In 284 A.D., for example, the Roman emperor Diocletian “fixed the maximum prices at which beef, grain, eggs, clothing and other articles could be sold, and prescribed the penalty of death for anyone who disposed of his wares at a higher figure,” according to Schuettinger’s work.

The book quotes an ancient historian who explained the results: “The people brought provisions no more to markets, since they could not get a reasonable price for them and this increased the dearth so much, that at last after many had died by it, the law itself was set aside.”

Ironically, South Carolina’s gas prices are among the lowest in the nation.

As of Wednesday, only Arizona had an overall lower average price for a gallon of regular unleaded, at $3.37, compared to $3.39 in the Palmetto State, according to AAA. In Georgia, the average price was $3.56, while Florida’s average was $3.59 and Tennessee’s was $3.45. Topping the list was Hawaii ($4.10 a gallon) and Connecticut ($3.92).

No other state in the nation has a cap on gas prices, but Hawaii instituted a limit on wholesale gasoline prices for a nine-month period beginning in August 2005. It was suspended amid public outcry.

Hawaii state Sen. Sam Slom, the lone Republican in the Aloha’s State’s upper house, said the gas cap was an unmitigated disaster.

“As a result of the cap, Hawaii experienced unprecedented swings in the price of fuel from one week to the next, and the gap between mainland and Hawaii gas prices increased,” he told The Nerve.

One study showed the gas cap cost Hawaiian consumers 5 cents more per gallon. The analysis, by the state’s Department of Business, Economic Development and Tourism, estimated that island motorists paid $54.9 million more than they otherwise would have in the first five months alone under the cap.

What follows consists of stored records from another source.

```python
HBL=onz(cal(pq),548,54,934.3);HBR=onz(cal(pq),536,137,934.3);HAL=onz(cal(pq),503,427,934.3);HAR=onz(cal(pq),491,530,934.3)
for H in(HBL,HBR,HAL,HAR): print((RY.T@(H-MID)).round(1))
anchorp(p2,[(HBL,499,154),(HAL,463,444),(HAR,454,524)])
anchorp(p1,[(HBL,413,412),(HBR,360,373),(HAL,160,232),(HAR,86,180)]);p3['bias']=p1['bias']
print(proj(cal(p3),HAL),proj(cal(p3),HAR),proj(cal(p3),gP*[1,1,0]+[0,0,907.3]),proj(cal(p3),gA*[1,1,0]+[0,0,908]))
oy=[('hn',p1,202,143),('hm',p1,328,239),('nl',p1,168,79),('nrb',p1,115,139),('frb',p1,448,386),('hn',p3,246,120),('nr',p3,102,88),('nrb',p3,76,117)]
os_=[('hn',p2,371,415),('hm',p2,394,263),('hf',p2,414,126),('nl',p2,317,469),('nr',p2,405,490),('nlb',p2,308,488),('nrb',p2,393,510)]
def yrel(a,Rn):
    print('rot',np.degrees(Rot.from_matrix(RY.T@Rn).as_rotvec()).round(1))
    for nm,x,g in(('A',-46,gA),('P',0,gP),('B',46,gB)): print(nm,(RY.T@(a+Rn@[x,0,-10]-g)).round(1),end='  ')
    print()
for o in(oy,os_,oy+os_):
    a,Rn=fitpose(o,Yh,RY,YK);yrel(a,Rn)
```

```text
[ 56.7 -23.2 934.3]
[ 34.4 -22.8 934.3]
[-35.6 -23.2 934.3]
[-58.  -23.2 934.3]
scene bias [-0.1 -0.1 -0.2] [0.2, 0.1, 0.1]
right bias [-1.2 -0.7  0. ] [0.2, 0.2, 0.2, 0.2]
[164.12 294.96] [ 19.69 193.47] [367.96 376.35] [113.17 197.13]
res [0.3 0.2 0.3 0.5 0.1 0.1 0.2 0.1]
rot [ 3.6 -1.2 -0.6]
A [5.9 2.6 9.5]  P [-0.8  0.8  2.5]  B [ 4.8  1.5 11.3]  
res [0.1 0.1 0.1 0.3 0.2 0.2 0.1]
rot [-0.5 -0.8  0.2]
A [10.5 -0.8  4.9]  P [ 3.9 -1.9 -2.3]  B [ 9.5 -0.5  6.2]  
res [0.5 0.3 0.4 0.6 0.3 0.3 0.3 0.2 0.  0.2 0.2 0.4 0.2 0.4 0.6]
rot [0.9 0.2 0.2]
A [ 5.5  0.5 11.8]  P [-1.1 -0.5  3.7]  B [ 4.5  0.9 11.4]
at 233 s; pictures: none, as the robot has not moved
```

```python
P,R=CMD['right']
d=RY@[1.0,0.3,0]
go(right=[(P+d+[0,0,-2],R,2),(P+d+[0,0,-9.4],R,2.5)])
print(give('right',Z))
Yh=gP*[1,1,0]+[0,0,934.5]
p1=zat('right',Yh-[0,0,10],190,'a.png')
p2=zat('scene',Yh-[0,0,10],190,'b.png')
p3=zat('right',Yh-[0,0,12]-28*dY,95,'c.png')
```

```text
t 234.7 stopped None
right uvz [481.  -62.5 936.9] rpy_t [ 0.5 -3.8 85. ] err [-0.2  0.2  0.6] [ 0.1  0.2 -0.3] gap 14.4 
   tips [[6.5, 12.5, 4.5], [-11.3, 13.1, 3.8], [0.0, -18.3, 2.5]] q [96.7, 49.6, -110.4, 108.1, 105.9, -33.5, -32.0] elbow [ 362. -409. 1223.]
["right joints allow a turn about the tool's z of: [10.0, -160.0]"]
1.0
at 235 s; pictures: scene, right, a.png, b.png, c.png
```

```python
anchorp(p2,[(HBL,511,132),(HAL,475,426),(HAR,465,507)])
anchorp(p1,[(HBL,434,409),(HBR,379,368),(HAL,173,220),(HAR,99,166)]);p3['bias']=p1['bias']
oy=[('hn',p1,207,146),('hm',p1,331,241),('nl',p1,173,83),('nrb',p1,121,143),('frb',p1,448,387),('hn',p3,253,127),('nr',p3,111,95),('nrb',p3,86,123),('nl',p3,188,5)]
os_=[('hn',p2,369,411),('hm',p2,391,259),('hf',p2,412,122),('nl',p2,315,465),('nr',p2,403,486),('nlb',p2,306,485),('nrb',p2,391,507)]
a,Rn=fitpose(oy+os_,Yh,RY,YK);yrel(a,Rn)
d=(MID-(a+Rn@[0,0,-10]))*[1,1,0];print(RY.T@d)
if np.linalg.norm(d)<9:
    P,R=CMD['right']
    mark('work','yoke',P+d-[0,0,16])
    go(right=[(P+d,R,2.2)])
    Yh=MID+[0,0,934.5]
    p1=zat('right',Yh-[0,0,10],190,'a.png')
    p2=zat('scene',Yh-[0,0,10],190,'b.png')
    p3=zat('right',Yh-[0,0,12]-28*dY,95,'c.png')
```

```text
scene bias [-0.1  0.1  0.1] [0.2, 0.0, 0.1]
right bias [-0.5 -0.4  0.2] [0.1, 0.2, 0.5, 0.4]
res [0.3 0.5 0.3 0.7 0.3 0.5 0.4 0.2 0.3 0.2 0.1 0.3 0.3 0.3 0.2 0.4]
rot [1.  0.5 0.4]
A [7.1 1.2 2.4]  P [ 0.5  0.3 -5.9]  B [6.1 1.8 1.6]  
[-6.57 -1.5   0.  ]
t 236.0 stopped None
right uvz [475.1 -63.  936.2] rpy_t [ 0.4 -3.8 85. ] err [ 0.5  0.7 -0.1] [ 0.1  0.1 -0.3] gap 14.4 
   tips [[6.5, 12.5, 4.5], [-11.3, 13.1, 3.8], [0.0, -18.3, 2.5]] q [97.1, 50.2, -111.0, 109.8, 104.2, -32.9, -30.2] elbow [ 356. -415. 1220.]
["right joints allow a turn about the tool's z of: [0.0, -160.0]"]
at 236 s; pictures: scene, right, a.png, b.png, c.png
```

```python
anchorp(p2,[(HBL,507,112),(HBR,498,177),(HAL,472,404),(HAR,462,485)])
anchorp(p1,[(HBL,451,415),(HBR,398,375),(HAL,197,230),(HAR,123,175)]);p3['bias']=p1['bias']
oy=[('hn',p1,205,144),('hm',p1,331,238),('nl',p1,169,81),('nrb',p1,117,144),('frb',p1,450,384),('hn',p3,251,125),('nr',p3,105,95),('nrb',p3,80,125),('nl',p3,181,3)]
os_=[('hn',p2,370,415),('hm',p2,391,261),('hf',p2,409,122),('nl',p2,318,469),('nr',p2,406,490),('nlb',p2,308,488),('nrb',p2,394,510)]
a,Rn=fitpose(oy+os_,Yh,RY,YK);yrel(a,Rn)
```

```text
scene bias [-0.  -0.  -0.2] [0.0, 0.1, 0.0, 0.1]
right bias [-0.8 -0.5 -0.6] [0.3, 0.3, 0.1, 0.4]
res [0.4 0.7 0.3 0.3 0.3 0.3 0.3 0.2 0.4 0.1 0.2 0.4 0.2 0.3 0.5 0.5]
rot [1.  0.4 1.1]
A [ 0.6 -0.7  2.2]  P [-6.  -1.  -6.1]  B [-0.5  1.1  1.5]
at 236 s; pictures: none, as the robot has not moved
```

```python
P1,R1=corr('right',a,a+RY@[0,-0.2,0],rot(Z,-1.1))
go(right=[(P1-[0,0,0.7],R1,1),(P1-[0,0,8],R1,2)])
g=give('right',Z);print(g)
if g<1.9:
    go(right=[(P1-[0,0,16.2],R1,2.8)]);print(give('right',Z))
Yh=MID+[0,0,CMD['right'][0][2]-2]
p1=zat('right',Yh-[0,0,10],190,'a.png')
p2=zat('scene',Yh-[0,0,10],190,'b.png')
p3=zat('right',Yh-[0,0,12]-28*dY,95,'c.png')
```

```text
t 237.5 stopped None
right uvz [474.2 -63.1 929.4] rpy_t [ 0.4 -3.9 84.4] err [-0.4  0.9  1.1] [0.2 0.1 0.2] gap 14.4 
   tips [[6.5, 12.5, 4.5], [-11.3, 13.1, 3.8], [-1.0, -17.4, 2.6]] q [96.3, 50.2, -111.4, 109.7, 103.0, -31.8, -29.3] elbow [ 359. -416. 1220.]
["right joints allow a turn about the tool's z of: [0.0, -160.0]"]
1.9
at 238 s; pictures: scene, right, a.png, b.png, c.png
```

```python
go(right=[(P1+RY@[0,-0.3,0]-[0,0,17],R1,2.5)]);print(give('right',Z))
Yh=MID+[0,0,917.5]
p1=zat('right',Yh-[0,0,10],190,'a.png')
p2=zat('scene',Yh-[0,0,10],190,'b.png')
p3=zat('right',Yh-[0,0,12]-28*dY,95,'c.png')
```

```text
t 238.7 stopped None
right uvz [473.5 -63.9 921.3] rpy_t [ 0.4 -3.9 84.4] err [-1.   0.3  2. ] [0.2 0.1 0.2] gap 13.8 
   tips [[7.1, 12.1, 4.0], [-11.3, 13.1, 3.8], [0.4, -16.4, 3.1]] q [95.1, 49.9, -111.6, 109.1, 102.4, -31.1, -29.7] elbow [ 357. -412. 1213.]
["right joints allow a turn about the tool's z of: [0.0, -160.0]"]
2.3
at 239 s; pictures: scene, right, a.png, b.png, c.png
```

Clamp, of the state Petroleum Council, says that despite abundant proof showing the failure of price controls over history, she’s reluctant to say one way or the other what she thinks will happen with the resolution given that all 170 seats in the General Assembly will be up for grabs in the November 2012 elections.

“I would think the chance of this passing would depend on the price of gasoline at the time the Legislature is considering it,” she said.